今年是中共統治中國74年,之前流行一個“73年大限”說法,儘管中共看似逃出了這個規律,但麻煩沒有停止,而是越來越重。而造成這個嚴重麻煩的,不是別人,正是習自己。如果不是他廢除國家主席任期制,強行連任,即便在過去10年做了很多不得人心的事情,把個國家折騰得半死,隨著他的兩屆任期的結束,換個新領導人上來,還是有止血機會,甚至有可能再次來個“撥亂反正”。可隨著他在台上賴著不走,國家發展的方向和路線得不到糾正,哪怕有局部糾錯,就像現在經濟上做的那樣,情況可能會繼續惡化下去。今年來的形勢充分證實了這點。
習不可能退回鄧小平路線
習不是不清楚,甚至也不是不知道他就是問題之源。然而一切都太晚,退回到上台之前的鄧小平路線,不僅他這10年算白忙一場,很可能在這“退”的過程中會有刀光劍影,因為政治路線上的大退卻不是像打個轉向燈把車往回開那麼簡單,伴隨政治路線的後撤從來是殘酷的權力鬥爭,習在大退卻的過程中不可能穩掌權力和政局,退卻本身表明其權威的消退和權力的收縮。所以如今他只能硬著頭皮在既定的方向和路線上走——可能會有階段性的迂迴——或許運氣好,還有一線突圍機會,他賭的就是這個機會。
事實上,習不可能退回到鄧的路線。這也是由他的眼界和識見決定的。也許他做事的能力不錯,然而,他的知識、視野和思維模式還停留在幾十年前做知青的階段,雖然後來上過大學,做過沿海發達省市的地方官,並在權力中樞縱橫捭闔了十幾年,還頻繁出過國。
一個人在青少年時期所受的教育,閱歷和際遇對他成年後認識世界和看問題的角度,有著至關重要的影響。成年時隨著社會交往的擴大,以及工作的歷練和家庭的組成,對世界的認識和思維方式會有改變,但對多數人來說,基本的世界觀和對事物的認識方式是由青少年階段確立的,這一階段的可塑性也最強,可一旦確立了某種世界觀和思維模式,再有大的改變就很困難,除非之後人生又有了大變故。這是得到心理學支撐的。

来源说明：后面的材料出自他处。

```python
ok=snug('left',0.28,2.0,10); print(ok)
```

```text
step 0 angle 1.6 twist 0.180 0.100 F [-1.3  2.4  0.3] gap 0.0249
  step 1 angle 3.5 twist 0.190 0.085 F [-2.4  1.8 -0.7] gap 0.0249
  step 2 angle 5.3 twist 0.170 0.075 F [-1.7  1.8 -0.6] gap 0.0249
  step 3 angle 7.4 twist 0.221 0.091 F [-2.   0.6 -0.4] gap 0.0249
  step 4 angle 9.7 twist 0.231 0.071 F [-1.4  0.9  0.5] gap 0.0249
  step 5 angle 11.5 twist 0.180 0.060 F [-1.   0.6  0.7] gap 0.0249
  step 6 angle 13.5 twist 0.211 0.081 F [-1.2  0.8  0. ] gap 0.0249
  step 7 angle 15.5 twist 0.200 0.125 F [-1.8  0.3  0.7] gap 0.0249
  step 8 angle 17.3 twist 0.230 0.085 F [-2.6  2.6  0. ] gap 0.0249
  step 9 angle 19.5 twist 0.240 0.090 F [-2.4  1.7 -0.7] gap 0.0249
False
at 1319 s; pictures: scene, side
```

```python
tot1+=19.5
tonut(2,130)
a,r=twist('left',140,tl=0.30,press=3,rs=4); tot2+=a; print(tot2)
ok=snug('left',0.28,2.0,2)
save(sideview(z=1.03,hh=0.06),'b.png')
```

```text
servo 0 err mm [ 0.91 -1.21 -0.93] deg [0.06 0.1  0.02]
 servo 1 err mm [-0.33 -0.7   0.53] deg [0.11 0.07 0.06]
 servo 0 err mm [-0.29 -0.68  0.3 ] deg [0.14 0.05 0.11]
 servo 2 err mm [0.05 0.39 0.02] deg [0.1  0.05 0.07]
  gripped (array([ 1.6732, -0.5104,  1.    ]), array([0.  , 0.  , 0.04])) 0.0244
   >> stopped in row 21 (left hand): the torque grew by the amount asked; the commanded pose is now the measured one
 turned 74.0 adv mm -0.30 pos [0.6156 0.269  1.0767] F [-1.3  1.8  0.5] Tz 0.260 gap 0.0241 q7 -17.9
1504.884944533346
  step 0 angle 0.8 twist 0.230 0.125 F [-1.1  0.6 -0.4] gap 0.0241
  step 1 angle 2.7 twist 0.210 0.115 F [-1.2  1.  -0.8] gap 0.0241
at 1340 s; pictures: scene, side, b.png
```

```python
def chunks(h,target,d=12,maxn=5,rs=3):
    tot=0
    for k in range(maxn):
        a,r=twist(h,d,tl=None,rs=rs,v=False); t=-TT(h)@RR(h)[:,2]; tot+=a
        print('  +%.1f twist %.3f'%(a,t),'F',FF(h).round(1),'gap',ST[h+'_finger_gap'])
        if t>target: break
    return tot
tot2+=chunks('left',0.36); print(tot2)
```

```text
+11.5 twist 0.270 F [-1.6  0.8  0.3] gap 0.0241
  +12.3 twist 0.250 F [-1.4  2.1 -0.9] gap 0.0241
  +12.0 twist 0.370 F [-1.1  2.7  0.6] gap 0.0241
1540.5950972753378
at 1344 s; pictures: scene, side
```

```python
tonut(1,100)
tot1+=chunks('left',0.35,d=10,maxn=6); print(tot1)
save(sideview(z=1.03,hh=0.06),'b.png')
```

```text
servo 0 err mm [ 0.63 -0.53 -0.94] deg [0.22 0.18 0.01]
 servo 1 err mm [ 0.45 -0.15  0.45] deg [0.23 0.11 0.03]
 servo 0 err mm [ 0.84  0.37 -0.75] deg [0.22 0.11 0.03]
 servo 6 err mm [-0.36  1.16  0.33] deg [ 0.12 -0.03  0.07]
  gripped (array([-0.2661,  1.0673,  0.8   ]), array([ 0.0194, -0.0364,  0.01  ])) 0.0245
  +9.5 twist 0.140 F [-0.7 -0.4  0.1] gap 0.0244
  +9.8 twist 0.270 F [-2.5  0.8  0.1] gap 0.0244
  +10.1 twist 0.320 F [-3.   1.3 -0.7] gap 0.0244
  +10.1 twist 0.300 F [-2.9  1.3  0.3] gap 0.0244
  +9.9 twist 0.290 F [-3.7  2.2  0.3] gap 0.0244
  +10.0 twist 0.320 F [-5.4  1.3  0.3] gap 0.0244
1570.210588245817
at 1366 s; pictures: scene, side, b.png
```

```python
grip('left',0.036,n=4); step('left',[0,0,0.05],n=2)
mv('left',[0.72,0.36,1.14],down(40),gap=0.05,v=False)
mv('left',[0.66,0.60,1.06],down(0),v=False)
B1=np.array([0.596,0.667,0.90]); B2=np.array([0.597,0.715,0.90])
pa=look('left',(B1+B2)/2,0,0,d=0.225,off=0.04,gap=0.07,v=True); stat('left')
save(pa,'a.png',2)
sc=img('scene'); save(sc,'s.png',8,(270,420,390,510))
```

不幸的是,習的青少年恰恰很不幸。其父習仲勛在毛時代雖曾官至國務院副總理,但不是核心領導層成員,1962年因小說《劉志丹》事件比大多數中共元老都過早被打倒。此時習不過是個不到10歲的少年。毛時代的階級鬥爭異常殘酷,一旦被劃為政治異類,連帶所及,對子女的後果非常嚴峻。習本人受到過幾次審訊,沒有父親的陰庇,他從原來高高在上的“第一等級”瞬間跌落到底層,和“地富反壞右”為伍,比他“第一等級”大多數同齡人都過早嘗到了失去特權的滋味。這是少年習近平接受的人生第一課,它帶給習的首要教訓就是權力的重要。在這個體制下,沒有權力,什麼都不是。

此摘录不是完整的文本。